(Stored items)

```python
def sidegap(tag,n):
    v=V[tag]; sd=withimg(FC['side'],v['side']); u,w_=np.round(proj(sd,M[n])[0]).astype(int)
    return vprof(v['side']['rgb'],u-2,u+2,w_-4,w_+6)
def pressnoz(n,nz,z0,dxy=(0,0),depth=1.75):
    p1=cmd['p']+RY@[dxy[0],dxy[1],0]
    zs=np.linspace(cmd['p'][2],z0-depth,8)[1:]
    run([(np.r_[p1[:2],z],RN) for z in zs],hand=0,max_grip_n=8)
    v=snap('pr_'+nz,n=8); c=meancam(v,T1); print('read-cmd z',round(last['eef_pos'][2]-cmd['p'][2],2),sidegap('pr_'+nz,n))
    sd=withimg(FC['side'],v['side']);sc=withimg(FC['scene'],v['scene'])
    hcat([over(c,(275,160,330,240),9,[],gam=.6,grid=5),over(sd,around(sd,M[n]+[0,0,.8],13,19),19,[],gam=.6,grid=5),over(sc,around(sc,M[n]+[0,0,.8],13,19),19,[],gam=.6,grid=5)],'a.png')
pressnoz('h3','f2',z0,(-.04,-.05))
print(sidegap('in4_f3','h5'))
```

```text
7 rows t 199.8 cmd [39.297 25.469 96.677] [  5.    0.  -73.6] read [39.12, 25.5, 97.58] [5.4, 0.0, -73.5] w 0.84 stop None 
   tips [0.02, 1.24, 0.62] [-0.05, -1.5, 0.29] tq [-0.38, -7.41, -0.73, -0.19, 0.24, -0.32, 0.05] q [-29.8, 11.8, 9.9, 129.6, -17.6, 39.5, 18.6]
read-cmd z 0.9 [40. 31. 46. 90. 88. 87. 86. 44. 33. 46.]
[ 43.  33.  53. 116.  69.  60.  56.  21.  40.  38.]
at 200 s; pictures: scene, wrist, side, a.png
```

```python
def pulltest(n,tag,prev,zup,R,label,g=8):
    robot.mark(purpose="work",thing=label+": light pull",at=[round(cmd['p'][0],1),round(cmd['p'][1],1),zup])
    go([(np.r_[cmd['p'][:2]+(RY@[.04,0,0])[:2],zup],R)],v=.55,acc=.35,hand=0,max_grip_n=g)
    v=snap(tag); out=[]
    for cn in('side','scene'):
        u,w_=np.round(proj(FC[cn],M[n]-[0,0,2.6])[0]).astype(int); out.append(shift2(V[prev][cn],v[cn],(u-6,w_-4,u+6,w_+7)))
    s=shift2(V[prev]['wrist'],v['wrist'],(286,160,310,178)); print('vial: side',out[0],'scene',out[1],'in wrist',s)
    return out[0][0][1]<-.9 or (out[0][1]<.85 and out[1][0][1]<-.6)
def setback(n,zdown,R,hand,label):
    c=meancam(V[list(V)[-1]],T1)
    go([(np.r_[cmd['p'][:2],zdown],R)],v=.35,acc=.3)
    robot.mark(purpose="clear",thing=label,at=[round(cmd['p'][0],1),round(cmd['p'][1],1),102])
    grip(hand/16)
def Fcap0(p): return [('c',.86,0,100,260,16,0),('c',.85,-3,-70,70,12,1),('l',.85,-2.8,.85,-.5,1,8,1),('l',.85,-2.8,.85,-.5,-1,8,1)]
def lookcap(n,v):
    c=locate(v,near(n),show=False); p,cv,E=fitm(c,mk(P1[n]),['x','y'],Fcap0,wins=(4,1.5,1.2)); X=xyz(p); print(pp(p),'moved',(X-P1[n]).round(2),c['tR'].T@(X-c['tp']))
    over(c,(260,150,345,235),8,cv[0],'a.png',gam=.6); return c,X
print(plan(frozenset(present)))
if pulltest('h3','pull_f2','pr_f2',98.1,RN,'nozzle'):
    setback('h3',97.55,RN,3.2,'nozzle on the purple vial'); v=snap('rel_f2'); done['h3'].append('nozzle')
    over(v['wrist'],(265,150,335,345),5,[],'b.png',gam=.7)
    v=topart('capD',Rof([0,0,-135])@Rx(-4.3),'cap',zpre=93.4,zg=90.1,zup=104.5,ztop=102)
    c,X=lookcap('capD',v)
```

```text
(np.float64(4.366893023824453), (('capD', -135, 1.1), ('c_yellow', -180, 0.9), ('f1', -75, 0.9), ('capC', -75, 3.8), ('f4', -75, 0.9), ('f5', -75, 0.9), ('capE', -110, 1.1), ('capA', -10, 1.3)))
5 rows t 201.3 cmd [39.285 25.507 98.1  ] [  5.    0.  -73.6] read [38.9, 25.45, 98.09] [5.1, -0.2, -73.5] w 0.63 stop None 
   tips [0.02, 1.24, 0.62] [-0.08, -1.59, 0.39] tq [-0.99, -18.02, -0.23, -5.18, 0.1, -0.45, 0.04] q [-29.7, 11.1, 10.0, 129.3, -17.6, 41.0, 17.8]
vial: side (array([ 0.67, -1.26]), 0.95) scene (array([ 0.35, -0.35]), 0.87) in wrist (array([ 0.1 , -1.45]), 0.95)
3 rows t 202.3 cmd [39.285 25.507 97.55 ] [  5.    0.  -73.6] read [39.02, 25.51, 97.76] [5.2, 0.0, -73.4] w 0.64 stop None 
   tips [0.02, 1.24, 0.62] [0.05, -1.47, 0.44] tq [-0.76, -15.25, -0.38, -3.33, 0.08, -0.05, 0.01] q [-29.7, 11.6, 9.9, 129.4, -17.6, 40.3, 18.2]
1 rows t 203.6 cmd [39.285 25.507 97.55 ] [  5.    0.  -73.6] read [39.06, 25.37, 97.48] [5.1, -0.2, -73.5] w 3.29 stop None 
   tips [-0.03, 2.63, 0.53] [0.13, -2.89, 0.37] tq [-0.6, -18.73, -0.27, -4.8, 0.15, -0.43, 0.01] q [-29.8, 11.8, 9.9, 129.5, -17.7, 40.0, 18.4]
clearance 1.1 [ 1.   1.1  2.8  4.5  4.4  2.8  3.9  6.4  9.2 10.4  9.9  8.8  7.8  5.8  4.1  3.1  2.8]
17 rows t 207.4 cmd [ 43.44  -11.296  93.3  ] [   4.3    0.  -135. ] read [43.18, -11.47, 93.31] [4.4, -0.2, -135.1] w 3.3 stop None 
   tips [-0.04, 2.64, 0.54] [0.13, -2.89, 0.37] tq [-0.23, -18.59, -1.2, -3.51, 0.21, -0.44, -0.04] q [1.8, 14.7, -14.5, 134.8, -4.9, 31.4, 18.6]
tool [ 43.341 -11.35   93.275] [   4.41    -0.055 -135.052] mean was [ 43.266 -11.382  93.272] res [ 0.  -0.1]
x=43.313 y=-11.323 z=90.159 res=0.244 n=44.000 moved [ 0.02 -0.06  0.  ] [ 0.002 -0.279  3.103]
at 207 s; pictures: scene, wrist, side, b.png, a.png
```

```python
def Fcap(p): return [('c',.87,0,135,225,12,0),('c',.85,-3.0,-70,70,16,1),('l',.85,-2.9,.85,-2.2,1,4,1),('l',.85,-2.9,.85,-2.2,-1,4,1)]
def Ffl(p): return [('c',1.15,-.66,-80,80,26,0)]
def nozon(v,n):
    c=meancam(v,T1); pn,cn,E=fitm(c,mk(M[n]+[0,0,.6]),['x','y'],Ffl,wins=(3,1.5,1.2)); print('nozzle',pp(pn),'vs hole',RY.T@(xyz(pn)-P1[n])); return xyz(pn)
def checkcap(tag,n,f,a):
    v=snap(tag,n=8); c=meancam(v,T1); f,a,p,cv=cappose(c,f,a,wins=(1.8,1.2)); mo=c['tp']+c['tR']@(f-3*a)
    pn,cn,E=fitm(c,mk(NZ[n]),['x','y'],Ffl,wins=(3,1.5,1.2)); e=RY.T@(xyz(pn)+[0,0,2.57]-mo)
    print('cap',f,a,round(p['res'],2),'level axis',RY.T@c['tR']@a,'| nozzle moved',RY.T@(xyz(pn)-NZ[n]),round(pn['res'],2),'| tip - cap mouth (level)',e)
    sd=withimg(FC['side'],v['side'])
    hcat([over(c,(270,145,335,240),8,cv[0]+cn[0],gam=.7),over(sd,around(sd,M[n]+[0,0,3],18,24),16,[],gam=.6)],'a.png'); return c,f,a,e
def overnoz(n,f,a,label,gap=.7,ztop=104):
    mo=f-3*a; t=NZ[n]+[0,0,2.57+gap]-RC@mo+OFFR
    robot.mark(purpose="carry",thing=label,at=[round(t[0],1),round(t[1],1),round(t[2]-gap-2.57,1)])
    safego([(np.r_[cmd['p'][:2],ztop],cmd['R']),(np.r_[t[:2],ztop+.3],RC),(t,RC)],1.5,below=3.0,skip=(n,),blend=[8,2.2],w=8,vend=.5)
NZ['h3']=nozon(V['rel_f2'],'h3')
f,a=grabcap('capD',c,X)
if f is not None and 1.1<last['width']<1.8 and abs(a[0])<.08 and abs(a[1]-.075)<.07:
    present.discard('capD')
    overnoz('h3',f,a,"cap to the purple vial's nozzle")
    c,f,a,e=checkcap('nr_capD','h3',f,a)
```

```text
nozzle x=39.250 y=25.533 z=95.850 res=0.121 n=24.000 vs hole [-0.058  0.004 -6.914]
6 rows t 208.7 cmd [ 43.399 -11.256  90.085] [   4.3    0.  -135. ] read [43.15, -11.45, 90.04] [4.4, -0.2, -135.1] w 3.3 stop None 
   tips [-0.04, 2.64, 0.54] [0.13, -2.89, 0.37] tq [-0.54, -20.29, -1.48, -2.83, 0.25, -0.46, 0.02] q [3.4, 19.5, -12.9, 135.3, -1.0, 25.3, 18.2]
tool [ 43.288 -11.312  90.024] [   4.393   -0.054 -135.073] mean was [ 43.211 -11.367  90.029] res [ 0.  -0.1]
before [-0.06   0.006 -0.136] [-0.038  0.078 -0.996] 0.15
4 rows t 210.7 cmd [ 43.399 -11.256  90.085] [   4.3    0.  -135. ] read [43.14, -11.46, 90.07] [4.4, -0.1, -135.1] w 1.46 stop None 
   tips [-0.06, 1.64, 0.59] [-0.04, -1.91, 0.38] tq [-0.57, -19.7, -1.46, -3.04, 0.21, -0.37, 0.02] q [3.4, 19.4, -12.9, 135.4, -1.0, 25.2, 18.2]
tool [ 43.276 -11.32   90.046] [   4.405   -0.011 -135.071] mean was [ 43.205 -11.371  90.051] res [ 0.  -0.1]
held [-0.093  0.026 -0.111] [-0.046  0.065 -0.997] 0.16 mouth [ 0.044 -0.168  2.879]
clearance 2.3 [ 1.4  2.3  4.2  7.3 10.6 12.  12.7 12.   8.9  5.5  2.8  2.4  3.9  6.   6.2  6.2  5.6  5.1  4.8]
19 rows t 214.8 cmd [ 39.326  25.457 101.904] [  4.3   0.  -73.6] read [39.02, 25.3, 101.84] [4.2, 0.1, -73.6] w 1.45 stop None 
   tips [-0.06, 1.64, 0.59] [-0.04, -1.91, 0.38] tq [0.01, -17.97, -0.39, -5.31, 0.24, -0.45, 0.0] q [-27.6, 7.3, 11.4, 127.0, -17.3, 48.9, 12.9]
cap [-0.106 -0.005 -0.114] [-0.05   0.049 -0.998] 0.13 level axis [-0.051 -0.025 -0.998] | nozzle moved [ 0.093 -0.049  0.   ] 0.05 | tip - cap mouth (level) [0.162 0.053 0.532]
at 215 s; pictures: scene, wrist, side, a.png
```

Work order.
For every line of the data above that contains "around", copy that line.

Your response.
    hcat([over(c,(275,160,330,240),9,[],gam=.6,grid=5),over(sd,around(sd,M[n]+[0,0,.8],13,19),19,[],gam=.6,grid=5),over(sc,around(sc,M[n]+[0,0,.8],13,19),19,[],gam=.6,grid=5)],'a.png')
    hcat([over(c,(270,145,335,240),8,cv[0]+cn[0],gam=.7),over(sd,around(sd,M[n]+[0,0,3],18,24),16,[],gam=.6)],'a.png'); return c,f,a,e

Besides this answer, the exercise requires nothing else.